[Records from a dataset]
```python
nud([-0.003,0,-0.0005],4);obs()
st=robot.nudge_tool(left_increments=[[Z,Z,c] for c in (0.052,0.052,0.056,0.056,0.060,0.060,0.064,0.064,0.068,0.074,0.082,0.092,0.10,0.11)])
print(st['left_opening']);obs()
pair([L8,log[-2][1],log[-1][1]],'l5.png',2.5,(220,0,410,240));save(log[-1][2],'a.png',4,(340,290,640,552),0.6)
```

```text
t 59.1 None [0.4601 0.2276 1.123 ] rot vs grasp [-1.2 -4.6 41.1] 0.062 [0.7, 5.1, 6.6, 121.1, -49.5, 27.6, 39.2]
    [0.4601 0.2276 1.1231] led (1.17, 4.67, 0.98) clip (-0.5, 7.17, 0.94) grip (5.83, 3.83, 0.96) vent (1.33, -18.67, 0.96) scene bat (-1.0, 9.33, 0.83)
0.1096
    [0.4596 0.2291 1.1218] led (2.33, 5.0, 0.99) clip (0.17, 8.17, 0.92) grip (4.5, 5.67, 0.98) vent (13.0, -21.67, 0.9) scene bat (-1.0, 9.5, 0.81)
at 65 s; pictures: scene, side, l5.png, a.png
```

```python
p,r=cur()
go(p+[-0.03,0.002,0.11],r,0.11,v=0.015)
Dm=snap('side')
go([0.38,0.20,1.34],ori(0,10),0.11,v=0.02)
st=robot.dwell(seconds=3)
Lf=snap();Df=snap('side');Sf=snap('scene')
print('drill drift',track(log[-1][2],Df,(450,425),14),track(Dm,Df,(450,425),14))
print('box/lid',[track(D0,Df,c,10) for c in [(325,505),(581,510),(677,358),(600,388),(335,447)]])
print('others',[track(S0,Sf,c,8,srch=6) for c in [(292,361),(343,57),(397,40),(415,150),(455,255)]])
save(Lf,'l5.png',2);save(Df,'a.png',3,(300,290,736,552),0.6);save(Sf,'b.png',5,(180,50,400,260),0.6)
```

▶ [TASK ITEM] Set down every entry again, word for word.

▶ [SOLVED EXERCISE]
```python
nud([-0.003,0,-0.0005],4);obs()
st=robot.nudge_tool(left_increments=[[Z,Z,c] for c in (0.052,0.052,0.056,0.056,0.060,0.060,0.064,0.064,0.068,0.074,0.082,0.092,0.10,0.11)])
print(st['left_opening']);obs()
pair([L8,log[-2][1],log[-1][1]],'l5.png',2.5,(220,0,410,240));save(log[-1][2],'a.png',4,(340,290,640,552),0.6)
```

```text
t 59.1 None [0.4601 0.2276 1.123 ] rot vs grasp [-1.2 -4.6 41.1] 0.062 [0.7, 5.1, 6.6, 121.1, -49.5, 27.6, 39.2]
    [0.4601 0.2276 1.1231] led (1.17, 4.67, 0.98) clip (-0.5, 7.17, 0.94) grip (5.83, 3.83, 0.96) vent (1.33, -18.67, 0.96) scene bat (-1.0, 9.33, 0.83)
0.1096
    [0.4596 0.2291 1.1218] led (2.33, 5.0, 0.99) clip (0.17, 8.17, 0.92) grip (4.5, 5.67, 0.98) vent (13.0, -21.67, 0.9) scene bat (-1.0, 9.5, 0.81)
at 65 s; pictures: scene, side, l5.png, a.png
```

```python
p,r=cur()
go(p+[-0.03,0.002,0.11],r,0.11,v=0.015)
Dm=snap('side')
go([0.38,0.20,1.34],ori(0,10),0.11,v=0.02)
st=robot.dwell(seconds=3)
Lf=snap();Df=snap('side');Sf=snap('scene')
print('drill drift',track(log[-1][2],Df,(450,425),14),track(Dm,Df,(450,425),14))
print('box/lid',[track(D0,Df,c,10) for c in [(325,505),(581,510),(677,358),(600,388),(335,447)]])
print('others',[track(S0,Sf,c,8,srch=6) for c in [(292,361),(343,57),(397,40),(415,150),(455,255)]])
save(Lf,'l5.png',2);save(Df,'a.png',3,(300,290,736,552),0.6);save(Sf,'b.png',5,(180,50,400,260),0.6)
```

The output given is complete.